In ChainlinkL1.sol line 118 we can see a decimal conversion calculation:

return _price.mul(TOKEN_DIGIT).div(10**uint256(_decimals));

This exponentiation operation will overflow in any token with more than decimals, causing an exception in the UpdateLatestRoundData() function.
The same overflow was detected in the following contracts but are out of the scope of this audit, and the impact was not analyzed:

  • DecimalMath.sol, line13
  • DecimalERC20.sol, line94
  • DecimalERC20.sol, line103

Recommendation

Require a limit or a range for token decimals accepted by this contract.

Solution

The issue was mitigated by the fact that the dev team won’t use tokens with more than 18 decimal places.

 

MI-03 Solidity Compiler Version

All audited files use the pragma solidity 0.6.9; statement. This solidity version is outdated and may introduce bugs. See https://swcregistry.io/docs/SWC-103.

Recommendation

Update the solidity compiler to the latest revision (0.8.10 at the current time). Also, when updating to 0.8 take into account the new semantics for safe math operations.

Solution

The issue was acknowledged by the dev team, but it was decided to keep using the compiler because refactoring it is too costly at this time.

 

Enhancements

EN-01 Uninitialized Contract address

At line 86 in L2PriceFeed.sol, the modifier onlyChainlink() restricts the call to chainlinkContract, previously set calling ChainlinkL1.setChainlink(). However, it is not verified or assured in any way that this function was called, as a result the chainlinkContract can be uninitialized, preventing this function from updating the prices until the setChainlink() function is called.

Recommendation

Initialize the chainlinkContract address in the initializer of the contract, so it never can be used uninitialized.

Solution

The issue was contemplated in the deployment script and thus mitigated.

 

Other considerations

Documentation

Documentation is inconsistent throughout the source code. The core contract ClearingHouse.sol has good documentation of functions and arguments, but it’s not as detailed in Ark.sol, ChainlinkL1.sol, InsuranceFund.sol and L2PriceFeed.sol.

Centralization

The contract ChainlinkL1.sol allows the owner to change the price oracle, and in the case of Ark.sol it allows the owner of the contract to withdraw all funds using the claimTokens() function. Also, all contracts are upgradeable by the owner.

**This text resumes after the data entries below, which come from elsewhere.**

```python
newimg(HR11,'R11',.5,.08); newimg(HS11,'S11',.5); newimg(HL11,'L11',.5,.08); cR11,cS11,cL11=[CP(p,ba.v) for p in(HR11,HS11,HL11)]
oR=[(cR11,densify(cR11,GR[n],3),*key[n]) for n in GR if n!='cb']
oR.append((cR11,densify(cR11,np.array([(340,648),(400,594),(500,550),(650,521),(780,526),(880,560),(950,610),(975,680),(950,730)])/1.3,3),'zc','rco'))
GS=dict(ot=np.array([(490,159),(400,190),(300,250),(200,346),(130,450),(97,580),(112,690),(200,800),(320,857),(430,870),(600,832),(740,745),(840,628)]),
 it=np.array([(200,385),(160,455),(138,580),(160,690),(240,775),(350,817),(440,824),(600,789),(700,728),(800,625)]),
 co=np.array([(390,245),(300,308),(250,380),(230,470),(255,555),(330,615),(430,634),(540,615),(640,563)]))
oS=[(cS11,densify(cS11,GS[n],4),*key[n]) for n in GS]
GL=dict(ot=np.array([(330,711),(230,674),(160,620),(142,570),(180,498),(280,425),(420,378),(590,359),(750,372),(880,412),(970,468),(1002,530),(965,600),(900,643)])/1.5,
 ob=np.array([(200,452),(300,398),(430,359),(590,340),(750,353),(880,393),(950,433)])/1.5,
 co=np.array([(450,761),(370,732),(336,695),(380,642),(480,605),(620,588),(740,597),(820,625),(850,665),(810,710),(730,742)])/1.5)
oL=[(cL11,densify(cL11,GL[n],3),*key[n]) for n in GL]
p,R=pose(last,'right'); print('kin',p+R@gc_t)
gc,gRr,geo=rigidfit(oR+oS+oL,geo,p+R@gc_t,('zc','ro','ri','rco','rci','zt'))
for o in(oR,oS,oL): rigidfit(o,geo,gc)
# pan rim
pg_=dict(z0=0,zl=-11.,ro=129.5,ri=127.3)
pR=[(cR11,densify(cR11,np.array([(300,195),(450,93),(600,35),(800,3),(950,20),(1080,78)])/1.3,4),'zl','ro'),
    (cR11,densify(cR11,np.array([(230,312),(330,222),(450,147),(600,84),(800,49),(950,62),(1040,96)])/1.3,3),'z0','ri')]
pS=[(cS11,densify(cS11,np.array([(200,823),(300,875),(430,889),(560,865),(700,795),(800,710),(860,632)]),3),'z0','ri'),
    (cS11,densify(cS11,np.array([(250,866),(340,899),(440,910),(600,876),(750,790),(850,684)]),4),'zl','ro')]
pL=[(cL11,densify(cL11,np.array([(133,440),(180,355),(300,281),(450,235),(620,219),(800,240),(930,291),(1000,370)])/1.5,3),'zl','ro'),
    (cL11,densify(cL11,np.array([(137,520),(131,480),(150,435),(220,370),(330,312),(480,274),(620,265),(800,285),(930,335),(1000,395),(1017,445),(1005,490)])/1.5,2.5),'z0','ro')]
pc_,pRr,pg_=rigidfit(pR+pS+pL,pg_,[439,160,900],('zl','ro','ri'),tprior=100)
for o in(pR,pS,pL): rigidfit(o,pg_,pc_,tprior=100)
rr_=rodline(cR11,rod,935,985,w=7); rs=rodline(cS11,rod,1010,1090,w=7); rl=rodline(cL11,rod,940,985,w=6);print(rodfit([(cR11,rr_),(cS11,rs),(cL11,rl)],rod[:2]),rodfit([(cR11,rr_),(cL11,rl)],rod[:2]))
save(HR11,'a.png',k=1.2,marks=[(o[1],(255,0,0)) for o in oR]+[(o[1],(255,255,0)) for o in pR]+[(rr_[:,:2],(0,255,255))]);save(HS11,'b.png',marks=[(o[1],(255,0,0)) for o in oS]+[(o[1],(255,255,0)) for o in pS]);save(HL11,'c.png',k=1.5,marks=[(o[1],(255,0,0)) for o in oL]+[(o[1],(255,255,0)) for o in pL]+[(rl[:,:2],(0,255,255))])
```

Users of the EMDX protocol need to trust the owner of the contract because of this fact.

 

Conclusion

We found 1 medium-severity issue and 3 minimal-severity issues. Also, we suggested two enhancements to the code. A medium-severity issue and a minor-severity issue were fixed. A minor-severity issue and an enhancement were mitigated. Finally, a minor-severity issue was acknowledged but a fix was not considered necessary by the development team.

Disclaimer: This audit report is not a security warranty, investment advice, or approval of the EMDX project since CoinFabrik has not reviewed its platform. Moreover, it does not provide a smart contract code faultlessness guarantee.